Dixon, who lives nearby, has worked at the post office for almost 30 years, the last nine on his current route. Fields called her “absolutely wonderful”.
Its route, in a dense part of the city, could be attractive to private companies wishing to compete with the Post. But the same 55-cent stamp that carries a letter across town can also send one to the Pacific Northwest, rural Appalachians, or islands off the coasts of Alaska, California, and Maine. This is because of the USPS ‘commitment to providing “universal service” to everyone in the United States, no matter what it takes.
“For the American psyche, this is one of the last places where we are all equal. We are all entitled to 55-cent mail and courier delivery six days a week, ”said Evan Kalish, 30, of Queens, New York, a postal enthusiast who has documented thousands of office visits. post on his blog, Postlandia.

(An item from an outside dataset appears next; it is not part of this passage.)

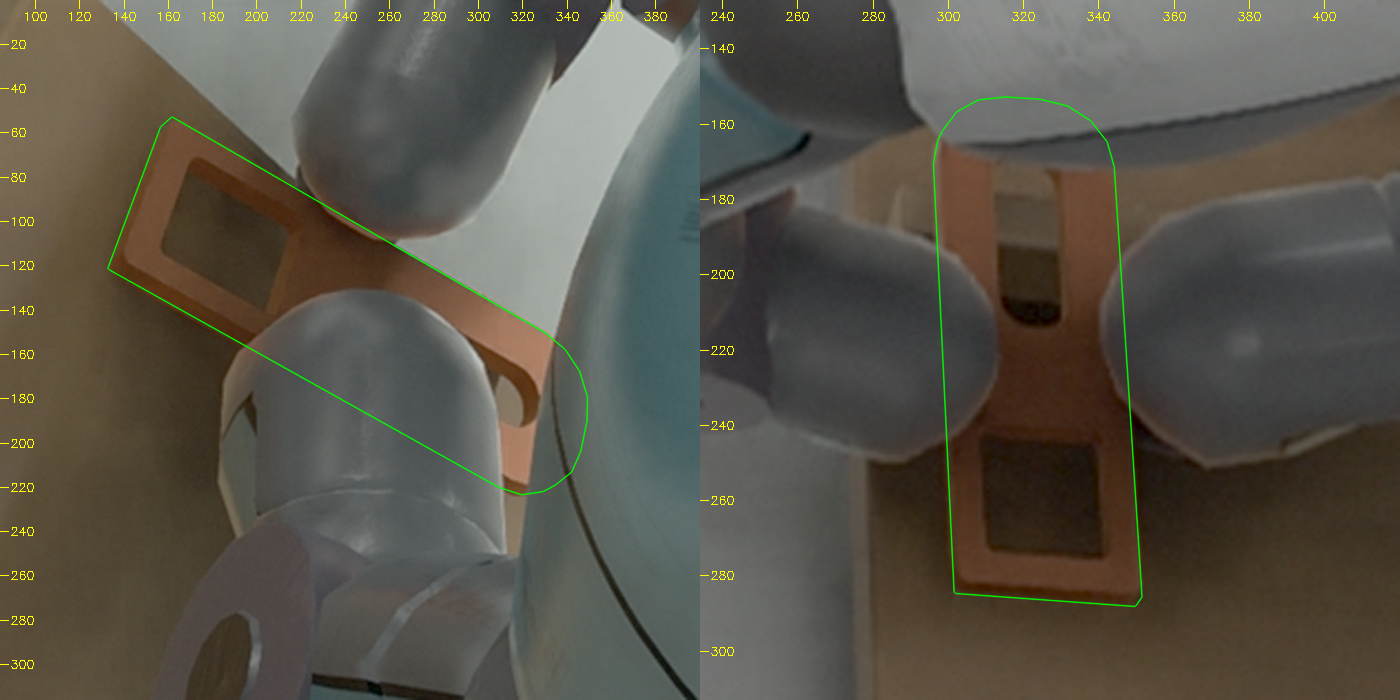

A few miles south of Deer Isle, Postwoman Donna DeWitt goes to a boat dock every morning to pick up her plastic bins from the 7 a.m. mail boat and haul them to the little post office on Isle at the top a few hundred meters.
With no bridge to the mainland and no wifi and irregular cell phone service on the island, postal service is essential for the roughly 70 year-round residents, who work primarily in the fishing and lobster trades.
“I don’t think most alumni, for example, pay their bills online. They depend on the mail for all of their business transactions, ”said George Cole, Isle of Man volunteer president at Haut Boat Services, a non-profit organization that brings the mail on the 45-minute ride from Stonington.
The ferry service derives most of its income from summer tourists, but the small USPS contract helps.
“If we lost him it would be very painful,” Cole said. “We’ve been carrying the mail for 50 years.”
PUMPKIN PLANTS AND ROLLS DEATH ADVISORY
Filmmaker Tom Quinn set out to make a film about a town that lost its zip code – and its place on the map – during a series of USPS closures in 2011. The film became a study of loneliness.
“I started to understand what it was about,” Quinn said, speaking about his 2019 film. “Colewell”, located in a small fictional town on the New York-Pennsylvania border.
In places like these, he said, the post office serves as a living room for the city – a gathering place for conversation, for human contact, for community.
“When this hub is there, you meet people by accident,” said Quinn, who teaches filmmaking at Drexel University in Philadelphia. “It’s the same with Zoom and teaching. None of these accidental interactions are happening anymore. “
In rural Fayette County, West Virginia, Susan Williams fondly remembers the postmasters who left homemade pumpkins for customers, posted a note in the lobby when someone died, and kept her geraniums alive. by mail.
“If I thought these plants were going to arrive while we were gone, she would just open the boxes and water them for us,” said Williams, a retired reporter and teacher who lives in Falls View, about 35 miles east of Charleston.
Without a home delivery there, she drives three miles to Charlton Heights to pick up her mail, trying to arrive after getting it set up at 10:30 a.m. and before the post office closes at noon. Recently, at the end of April, his box contained his postal ballot for the presidential primary. She planned to return it the next day.
“It means everything,” Williams said of the Postal Service.
Back in Maine, Colson Hudson enjoys taking the mail boat to Eagle Island in the summer (population 2 year round; seasonal, maybe 40) to visit friends. She once took a picture of the mailbag, wondering who its contents would be connected to.
“All of these people are flocking as the boat arrives with the mail,” she said. “There is something in this bag that they are waiting for, that they are hoping for.”